So basically the right-wing fear of AmeriCorps is paranoia. A more troubling critique, in my view, comes from the left. Some left-liberals argue that by recruiting hundreds of thousands of young idealists to do community service that is formally insulated from politics, we will frustrate progressive politics for a generation.

I hear that argument, yet I think we need to be careful when we use federal funds for programs that influence young people's thinking about social issues. That's an appropriate goal if it's about authentic learning and deliberation, but it could be distorted by political agendas. AmeriCorps will never become a brown shirt organization, but it could provide patronage or teach members to think narrowly about issues. Out of an abundance of caution, I would favor the existing limits on political action by AmeriCorps volunteers, I would bend over backward to make grants to religious and conservative groups, and I would constantly emphasize that this is not the first step toward mandatory civilian service. (There are philosophical arguments in favor of universal service. The crucial argument against it, in my view, is that it would be extremely costly and difficult to provide millions of high-quality service opportunities; and we could spend those billions better for other purposes.)

Posted by peterlevine at 12:27 PM | Comments (0) | TrackBack

April 24, 2009

the civic opportunity gap

Our main message at CIRCLE is that young people benefit from opportunities to do civic work, but those opportunities (such as discussions of controversial issues, service-learning projects, student governments, youth organizing, youth media, community-based research) are very poorly distributed, so that those youth who need them least--our successful students--are most likely to get them, whereas those who struggle in school (or who attend struggling schools) are very unlikely to receive them.
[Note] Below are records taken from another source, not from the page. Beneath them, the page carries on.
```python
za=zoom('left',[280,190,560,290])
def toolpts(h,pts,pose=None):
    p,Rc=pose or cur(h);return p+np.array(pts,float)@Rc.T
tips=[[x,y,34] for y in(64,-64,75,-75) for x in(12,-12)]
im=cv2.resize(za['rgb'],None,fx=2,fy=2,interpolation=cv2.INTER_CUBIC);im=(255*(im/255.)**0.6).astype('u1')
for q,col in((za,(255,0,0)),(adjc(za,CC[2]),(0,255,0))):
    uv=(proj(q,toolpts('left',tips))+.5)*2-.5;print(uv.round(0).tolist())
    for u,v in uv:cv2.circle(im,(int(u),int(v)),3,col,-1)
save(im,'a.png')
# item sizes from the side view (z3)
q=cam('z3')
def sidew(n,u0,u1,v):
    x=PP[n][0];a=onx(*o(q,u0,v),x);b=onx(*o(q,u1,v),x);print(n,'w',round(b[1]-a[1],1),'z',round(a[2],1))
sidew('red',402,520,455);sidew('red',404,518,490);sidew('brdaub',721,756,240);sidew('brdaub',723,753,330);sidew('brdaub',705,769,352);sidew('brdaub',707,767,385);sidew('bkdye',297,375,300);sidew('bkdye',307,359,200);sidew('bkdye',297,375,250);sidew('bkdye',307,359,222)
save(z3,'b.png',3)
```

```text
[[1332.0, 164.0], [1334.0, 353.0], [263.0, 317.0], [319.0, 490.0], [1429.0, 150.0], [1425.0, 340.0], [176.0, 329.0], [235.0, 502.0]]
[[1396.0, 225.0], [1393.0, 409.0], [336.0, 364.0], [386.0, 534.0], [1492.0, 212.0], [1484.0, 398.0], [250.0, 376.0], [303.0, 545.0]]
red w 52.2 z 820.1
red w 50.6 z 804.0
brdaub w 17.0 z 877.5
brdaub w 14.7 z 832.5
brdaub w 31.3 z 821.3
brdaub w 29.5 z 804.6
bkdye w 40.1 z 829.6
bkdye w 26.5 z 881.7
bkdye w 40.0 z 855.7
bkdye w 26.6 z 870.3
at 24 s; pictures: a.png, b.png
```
I've got a piece entitled "The Civic Opportunity Gap" in the current issue of Educational Leadership, a magazine aimed mainly at administrators in k-12 schools. Northwest Education published an interview with me under the heading, "Civic Engagement for All." Finally, several of my closest collaborators and I addressed civic equity in a panel at the American Education Research Association conference last week, and Education Week (the main trade journal) chose to cover our discussion. The Ed Week article begins, "The good news, according to researchers presenting findings here last week, is that after waning for years, civic participation among young people appears to be on the rise. The bad news is that students who are members of racial or ethnic minorities, who live in poor neighborhoods, or who are tracked into low-achieving classes get fewer opportunities to exercise their civic muscles than their better-off peers."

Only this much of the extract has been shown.